Тут, однако, между архиепископом и инквизитором произошли любезные пререкания, относительно того, кому из них вести этот процесс, ибо каждый предупредительно уступал почет другому. Архиепископ ссылался на точный смысл папской буллы[260], по которой наместник Петра, своей апостольской властью, давал инквизиторам, от него непосредственно поставленным, право творить суд над лицами, обвиненными в преступлениях магии, в сношениях с демонами, в полетах на шабаш и подобном, заключать их в тюрьму, подвергать пытке и назначать им наказание. Но брат Фома, лицемерно унижая себя, признавал за собой такое право лишь по поручению князя той области, где открыт преступник, притом указывал, что ведовство есть преступление смешанное, crimen fori mixtum[261], подлежащее и суду духовному, как ересь, и светскому, ибо наносит вред и ущерб людям, так что уместнее всего ведать его именно архиепископу, как соединяющему в своем лице обе власти. Вмешавшись в это бесплодное прение, граф порешил его, предложив архиепископу председательствовать на предстоящем следствии, как сеньору Трирского курфюршества, а инквизитору вести самый допрос, как лицу, имеющему на то прямое полномочие его святейшества, – каковое постановление я и записал во главе своего скорбного отчета.
Тем, однако, подготовительные рассуждения не были закончены, но брат Фома, вытащив из своих глубоких карманов некую бумагу и приблизив ее к самому носу, так как было недостаточно светло для чтения, сообщил нам следующее:
– Возлюбленные братия! Следуя указаниям доблестных и ученых мужей, вот какой вызов будет мною прибит сегодня, ежели вы его одобрите, к вратам сего монастыря[262]: «Мы, имеющие на то разрешение и поручение Его Святейшества, наместника Христова, Павла III[263], и с дозволения Его Высокопреподобия Архиепископа Трирского Иоанна, ордена Доминиканцев смиренный брат инквизитор Фома, – одушевленные живой любовью к христианскому народу и подстрекаемые жаждой поддержать его в единстве и чистоте католической веры и охранить его ото всякой заразы еретического заблуждения, в силу власти, коей мы облечены, убеждаем и повелеваем, во имя святого повиновения Церкви, под страхом гибельного от Нея отлучения, чтобы в течение двенадцати дней, если кто знает или слышал о ком-либо, что тот еретик или предается волшебству, пользуется такой известностью или в том подозреваем, в частности, что он употребляет различные тайные средства, дабы вредить людям, животным, земным плодам и всей стране, – он бы нам донес о таковом, а если в течение двенадцати дней он не подчинится нашему убеждению и приказанию, пусть он знает, что сам, как еретик и грешник, подлежит он отлучению».
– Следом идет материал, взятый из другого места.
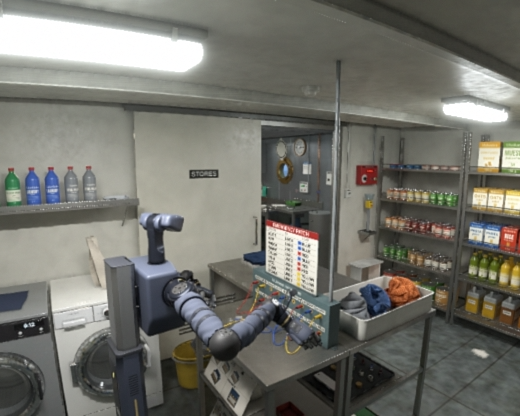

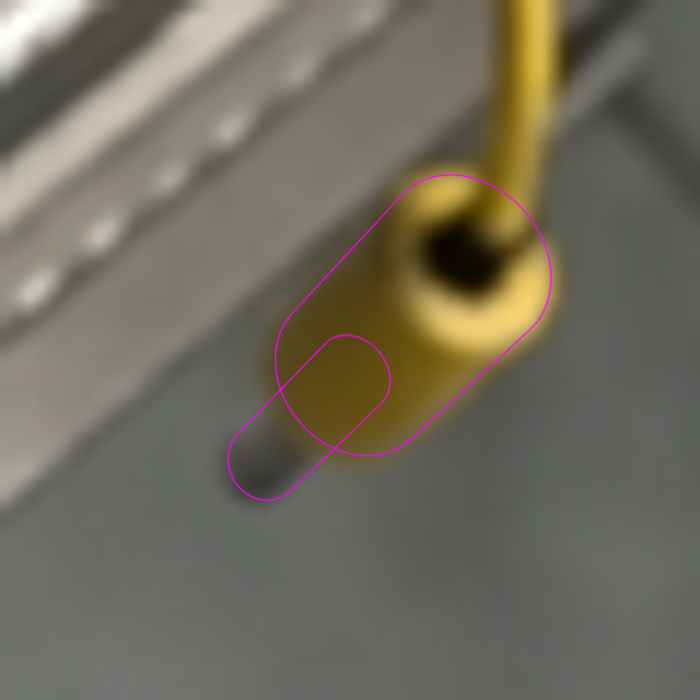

В этом месте своей речи брат Фома сделал остановку, обвел своих сотоварищей торжествующим взглядом и, не слыша возражений, продолжал:
– Но в данном случае не нуждаемся мы, как полагаю я, ни в доносе, ни в какой-либо inscriptio[264], ибо сами были свидетелями страшного нечестия, в какое впала несчастная сестра Мария, поддавшись соблазнам врага, и потому можем мы повести дело в порядке инквизиции. Ежели при допросе обнаружатся улики против других сестер сей святой обители, будем мы уже иметь свидетеля против них, ибо в таком страшном деле, как колдовство, не должно пренебрегать никаким показанием. И будем помнить слова, данные нам в наставление самим Спасителем: если око твое соблазняет тебя, вырви его.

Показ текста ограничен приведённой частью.